GR: C’è un rapporto tra ènostra e comunità energetiche? Cosa pensi della modifica alla legge che le regolamenta e che futuro industriale vedi per questo tipo di progetti?
E: La nuova legge è ancora in bozza per cui ci sono ancora molti punti di domanda. Rispetto alla legge attualmente in vigore ci sono sicuramente aspetti positivi che allargano le dimensioni della comunità energetica. Le comunità energetiche sono per loro natura indipendenti a controllo locale ed i membri possono scegliere il fornitore, ma nell’ottica della transizione abbiamo lavorato, stiamo lavorando e lavoreremo alla promozione di realizzazioni di comunità energetiche: al momento stiamo portando avanti una dozzina di progetti, con differenti stati di avanzamento. Il nostro ruolo è di facilitatore iniziale del progetto con la redazione di studi di fattibilità, oppure con un ruolo più tecnico di assistenza nel dimensionamento e realizzazione del progetto collettivo, altrimenti è di dare supporto alla definizione dello statuto della comunità energetica che si va a formare. In sintesi abbiamo un ruolo di consulenza su tutto il percorso che porta alla creazione dell’ente giuridico. Anche se si potrebbero vedere questi progetti come concorrenti siamo contenti di aiutare allo sviluppo di questo approccio.

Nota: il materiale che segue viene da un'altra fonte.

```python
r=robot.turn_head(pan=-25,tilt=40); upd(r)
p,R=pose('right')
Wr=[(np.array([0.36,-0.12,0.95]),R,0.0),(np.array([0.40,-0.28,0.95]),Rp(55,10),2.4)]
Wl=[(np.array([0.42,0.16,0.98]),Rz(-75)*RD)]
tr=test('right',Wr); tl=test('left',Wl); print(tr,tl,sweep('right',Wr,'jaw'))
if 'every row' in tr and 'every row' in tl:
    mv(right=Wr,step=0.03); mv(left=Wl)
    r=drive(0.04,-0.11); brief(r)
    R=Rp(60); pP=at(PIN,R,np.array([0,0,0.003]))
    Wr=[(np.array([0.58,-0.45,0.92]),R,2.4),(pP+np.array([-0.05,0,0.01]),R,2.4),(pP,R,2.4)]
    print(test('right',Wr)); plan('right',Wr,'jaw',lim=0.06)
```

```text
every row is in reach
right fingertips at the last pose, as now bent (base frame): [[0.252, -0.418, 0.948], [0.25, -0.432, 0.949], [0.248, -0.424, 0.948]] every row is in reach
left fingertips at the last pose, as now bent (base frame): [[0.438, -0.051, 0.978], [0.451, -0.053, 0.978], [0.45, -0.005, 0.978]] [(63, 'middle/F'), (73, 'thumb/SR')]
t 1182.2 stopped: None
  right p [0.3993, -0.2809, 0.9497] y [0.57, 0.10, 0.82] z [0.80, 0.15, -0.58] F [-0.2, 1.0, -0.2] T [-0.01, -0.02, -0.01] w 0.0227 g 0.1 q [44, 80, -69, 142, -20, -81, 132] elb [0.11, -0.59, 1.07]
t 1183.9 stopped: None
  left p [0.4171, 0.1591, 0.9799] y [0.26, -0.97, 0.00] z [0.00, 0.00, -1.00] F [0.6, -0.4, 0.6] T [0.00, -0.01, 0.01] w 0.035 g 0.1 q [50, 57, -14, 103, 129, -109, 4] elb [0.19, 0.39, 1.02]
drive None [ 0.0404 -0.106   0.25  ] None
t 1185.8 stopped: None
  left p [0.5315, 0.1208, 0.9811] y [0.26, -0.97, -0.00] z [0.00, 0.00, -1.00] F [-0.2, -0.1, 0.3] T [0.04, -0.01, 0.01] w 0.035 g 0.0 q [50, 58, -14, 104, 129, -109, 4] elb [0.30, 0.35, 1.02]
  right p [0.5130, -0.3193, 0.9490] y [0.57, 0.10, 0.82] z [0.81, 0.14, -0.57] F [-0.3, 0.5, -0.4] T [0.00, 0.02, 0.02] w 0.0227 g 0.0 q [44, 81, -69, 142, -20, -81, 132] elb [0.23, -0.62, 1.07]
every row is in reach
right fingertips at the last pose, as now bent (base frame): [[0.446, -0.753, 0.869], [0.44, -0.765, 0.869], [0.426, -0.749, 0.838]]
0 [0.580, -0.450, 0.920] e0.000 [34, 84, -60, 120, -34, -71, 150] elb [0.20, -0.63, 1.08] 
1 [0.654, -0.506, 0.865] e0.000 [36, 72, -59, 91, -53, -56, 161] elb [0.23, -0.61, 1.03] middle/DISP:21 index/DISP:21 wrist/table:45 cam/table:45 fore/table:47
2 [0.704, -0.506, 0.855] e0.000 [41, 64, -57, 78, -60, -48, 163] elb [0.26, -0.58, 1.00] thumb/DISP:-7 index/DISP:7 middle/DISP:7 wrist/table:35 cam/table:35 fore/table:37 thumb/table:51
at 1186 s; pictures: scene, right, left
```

E: Se fossi un condominio che vuole creare una comunità energetica posso rivolgermi a ènostra per avere un supporto al loro percorso fornendo una consulenza? E quanto potrebbe costare?
GR: Il costo dipende da cosa ci viene chiesto di fare e non è detto che sia conveniente. Mentre in passato il “conto energia” era molto generoso adesso è necessario prestare molta attenzione, altrimenti la consulenza rischia di costare più del beneficio economico, per cui stiamo attenti a dosare il tipo di intervento che proponiamo a chi ci contatta. Nel caso di condominio, il consiglio è che sia il condominio stesso a fare la parte di discussione e partecipazione inziale, curando noi dimensionamento e valutazione tecnico-economica del progetto, con un costo di consulenza molto limitato.
E: Se oltre a cambiare operatore volessi investire in ènostra, quali prospettive e rendimenti mi aspetterei?
GR: Oltre a quanto detto prima, il motivo per cui immagino che qualcuno possa voler investire in ènostra è favorire l’uscita dalla dipendenza dei fossili. Dopodiché in un momento come questo, con il costo dei fossili molto alto, questa scelta può voler dire guadagnarci molto. In altri momenti potrebbe voler dire guadagnarci meno. La scelta quindi dipende molto dalle motivazioni personali. La tariffa è stata disegnata perché possa essere conveniente quasi sempre nelle condizioni di mercato che ci possiamo aspettare, però potrebbe ricapitare come l’anno scorso durante il lockdown che il prezzo dell’energia crolli a causa dell’eccesso di offerta in quel caso la nostra tariffa non sarebbe più conveniente. Certo se qualche calamità compromettesse il nostro impianto di Gubbio questo cambierebbe il beneficio per l’investitore.
E: L’investimento però è in ènostra, non in un unico impianto, corretto?
GR: Sì, ma un l’impianto appena realizzato è piuttosto grande rispetto al totale della nostra produzione.
E: Quanta energia producete attualmente?
GR: Con l’entrata in funzione di questo nuovo impianto arriveremo a 3 GWh/annui a regime e con il vento atteso, al momento la produzione è di 1,1 GWh/annui
E: Noi vediamo nel prosperare di esperienze come la vostra piccoli segni di transizione ancora in gran parte sulla carta nel nostro paese. Cosa pensi che manchi nel nostro paese perché possa prendere davvero il via il cambiamento necessario?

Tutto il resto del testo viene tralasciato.